No elogies ni te alegres jamás por una afluencia divina (warid, manifestación) cuyo fruto no conoces. Porque el propósito de la nube no es la lluvia en sí, sino la producción de frutos.
Traducción Poética
Oh corazón, no elogies, ten cuidado
Una manifestación en la que no hay señal
Pues el objetivo no es la lluvia de la nube
El verdadero objetivo es la obtención de frutos
Explicación
El fruto de la afluencia divina (warid) y la manifestación señorial, denominada ḥāl (el estado espiritual), es que el murīd (el discípulo) cuyo qalb (el corazón) es afectado por ella, se vuelva hacia Allah el Altísimo, cumpla con sus deberes de servidumbre y los derechos del Señor, abandone los malos atributos y adquiera los buenos.

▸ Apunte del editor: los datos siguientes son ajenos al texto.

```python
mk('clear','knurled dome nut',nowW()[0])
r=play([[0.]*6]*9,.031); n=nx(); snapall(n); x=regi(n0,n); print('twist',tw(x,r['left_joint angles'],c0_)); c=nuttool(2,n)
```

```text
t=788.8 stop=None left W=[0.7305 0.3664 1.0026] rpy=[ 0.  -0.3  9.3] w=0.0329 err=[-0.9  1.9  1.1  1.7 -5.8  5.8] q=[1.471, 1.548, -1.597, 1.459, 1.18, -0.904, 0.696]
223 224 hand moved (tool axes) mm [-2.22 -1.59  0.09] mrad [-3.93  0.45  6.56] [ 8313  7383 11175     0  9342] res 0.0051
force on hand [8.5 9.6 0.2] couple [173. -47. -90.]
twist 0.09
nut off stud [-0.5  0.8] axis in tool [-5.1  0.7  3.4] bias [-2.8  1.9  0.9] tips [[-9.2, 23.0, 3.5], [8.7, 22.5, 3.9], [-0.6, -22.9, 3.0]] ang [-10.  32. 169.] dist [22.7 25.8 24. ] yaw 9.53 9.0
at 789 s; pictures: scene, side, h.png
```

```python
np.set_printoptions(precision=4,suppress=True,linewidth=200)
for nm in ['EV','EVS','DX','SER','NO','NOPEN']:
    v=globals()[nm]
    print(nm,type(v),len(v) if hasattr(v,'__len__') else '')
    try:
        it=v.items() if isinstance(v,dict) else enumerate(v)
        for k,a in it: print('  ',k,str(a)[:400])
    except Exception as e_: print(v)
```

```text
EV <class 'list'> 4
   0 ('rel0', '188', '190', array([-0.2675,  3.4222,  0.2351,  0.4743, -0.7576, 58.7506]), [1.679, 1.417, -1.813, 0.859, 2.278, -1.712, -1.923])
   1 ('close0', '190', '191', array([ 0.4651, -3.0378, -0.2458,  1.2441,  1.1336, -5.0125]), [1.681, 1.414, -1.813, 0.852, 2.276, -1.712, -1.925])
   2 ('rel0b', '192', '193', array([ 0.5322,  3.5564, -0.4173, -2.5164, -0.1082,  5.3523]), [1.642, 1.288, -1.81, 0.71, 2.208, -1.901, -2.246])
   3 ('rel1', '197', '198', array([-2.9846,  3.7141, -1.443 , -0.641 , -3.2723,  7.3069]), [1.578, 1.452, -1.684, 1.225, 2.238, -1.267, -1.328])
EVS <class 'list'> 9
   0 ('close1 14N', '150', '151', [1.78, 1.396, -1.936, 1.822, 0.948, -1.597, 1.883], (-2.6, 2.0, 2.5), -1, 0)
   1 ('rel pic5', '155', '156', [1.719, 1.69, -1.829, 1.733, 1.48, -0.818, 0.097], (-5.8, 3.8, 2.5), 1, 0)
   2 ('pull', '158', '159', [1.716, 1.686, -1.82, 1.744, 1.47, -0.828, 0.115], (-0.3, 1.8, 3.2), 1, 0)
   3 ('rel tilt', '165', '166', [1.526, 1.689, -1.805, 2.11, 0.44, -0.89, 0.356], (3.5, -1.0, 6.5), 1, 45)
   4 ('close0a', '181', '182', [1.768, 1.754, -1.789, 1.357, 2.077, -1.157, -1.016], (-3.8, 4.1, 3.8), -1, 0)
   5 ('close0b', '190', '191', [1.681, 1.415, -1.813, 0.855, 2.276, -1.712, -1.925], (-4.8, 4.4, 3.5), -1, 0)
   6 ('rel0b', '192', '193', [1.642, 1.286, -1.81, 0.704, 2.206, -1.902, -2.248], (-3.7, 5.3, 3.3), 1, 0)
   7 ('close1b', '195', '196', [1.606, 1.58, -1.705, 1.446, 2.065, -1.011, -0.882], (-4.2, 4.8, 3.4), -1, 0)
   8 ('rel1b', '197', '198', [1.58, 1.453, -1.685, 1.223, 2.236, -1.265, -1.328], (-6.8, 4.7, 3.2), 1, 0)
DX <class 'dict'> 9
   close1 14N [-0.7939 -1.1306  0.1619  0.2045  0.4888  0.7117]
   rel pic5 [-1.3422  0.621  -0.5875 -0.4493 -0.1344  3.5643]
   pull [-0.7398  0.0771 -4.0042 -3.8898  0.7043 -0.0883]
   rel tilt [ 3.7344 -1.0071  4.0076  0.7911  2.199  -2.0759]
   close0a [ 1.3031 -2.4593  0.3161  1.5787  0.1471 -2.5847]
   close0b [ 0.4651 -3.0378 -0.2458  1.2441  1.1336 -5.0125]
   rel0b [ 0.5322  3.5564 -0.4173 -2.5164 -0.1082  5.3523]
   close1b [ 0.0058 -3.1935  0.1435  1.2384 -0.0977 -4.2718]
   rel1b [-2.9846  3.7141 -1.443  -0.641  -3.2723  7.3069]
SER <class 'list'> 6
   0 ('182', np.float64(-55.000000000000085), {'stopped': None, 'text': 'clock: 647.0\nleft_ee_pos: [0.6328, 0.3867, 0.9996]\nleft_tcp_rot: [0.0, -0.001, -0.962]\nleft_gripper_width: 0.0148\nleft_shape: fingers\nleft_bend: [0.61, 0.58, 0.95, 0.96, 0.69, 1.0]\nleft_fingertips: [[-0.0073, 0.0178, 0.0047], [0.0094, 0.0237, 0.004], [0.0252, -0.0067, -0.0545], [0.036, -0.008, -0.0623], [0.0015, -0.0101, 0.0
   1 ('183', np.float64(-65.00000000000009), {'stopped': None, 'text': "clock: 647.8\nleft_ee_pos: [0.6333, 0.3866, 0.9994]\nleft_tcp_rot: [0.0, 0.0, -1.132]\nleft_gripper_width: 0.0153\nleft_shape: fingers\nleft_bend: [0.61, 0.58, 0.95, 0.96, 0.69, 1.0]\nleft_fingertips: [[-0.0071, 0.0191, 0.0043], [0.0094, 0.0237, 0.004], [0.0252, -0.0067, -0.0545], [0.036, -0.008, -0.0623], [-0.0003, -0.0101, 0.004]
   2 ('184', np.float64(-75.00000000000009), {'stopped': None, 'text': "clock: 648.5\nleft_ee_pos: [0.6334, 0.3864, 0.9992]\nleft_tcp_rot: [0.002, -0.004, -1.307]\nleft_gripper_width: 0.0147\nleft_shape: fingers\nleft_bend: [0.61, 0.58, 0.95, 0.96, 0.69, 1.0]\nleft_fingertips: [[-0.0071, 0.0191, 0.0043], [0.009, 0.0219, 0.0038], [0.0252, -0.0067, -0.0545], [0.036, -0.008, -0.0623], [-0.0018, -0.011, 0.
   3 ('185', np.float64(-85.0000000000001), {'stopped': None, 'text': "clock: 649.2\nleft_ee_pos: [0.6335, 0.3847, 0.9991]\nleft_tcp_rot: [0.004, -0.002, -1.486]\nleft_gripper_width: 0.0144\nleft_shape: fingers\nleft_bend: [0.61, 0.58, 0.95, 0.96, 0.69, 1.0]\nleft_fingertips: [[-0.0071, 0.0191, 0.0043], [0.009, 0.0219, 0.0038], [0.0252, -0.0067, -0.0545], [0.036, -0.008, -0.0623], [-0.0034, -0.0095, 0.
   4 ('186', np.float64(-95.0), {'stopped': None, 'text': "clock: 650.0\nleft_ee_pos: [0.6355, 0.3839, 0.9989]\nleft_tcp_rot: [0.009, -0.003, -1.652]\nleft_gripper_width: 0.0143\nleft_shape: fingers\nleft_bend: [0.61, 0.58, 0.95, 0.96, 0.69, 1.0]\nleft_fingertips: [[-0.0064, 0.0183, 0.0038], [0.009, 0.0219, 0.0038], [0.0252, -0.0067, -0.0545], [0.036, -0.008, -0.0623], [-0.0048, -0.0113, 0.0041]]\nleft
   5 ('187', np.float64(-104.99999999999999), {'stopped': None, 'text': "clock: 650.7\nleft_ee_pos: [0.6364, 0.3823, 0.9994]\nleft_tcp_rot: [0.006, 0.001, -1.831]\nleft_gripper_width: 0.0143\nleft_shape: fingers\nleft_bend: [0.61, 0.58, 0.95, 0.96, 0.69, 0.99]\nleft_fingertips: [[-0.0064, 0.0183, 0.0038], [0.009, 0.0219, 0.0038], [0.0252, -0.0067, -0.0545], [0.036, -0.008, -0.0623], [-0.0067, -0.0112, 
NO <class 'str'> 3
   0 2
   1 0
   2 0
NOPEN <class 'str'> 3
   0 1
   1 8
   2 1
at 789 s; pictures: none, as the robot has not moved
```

Pues la afluencia divina es como una nube formada por partículas de vapor y humedad. Así como el propósito de la nube no es simplemente la caída de la lluvia, sino que, a través de la lluvia, la abundancia y la bendición se manifiestan sobre la tierra, los cultivos, los árboles y los jardines, así también el objetivo de la afluencia divina es obtener los frutos mencionados. Si no aparece el fruto de esta manifestación, entonces no se debe alegrar uno por la ocurrencia de tales manifestaciones; más bien, debe considerarse como una forma de autoengaño y una ilusión de triunfo, y precaverse de ello. Porque hay muchos que, al enorgullecerse por alcanzar tales estados espirituales, abandonan los actos externos de adoración y, cayendo de su estación, luego comprenden que han descendido hasta el nivel más bajo. Decir que, por el logro del éxtasis espiritual, se anulan las obligaciones religiosas es una forma de ilḥād (herejía) y zandaqa (herejía, apostasía).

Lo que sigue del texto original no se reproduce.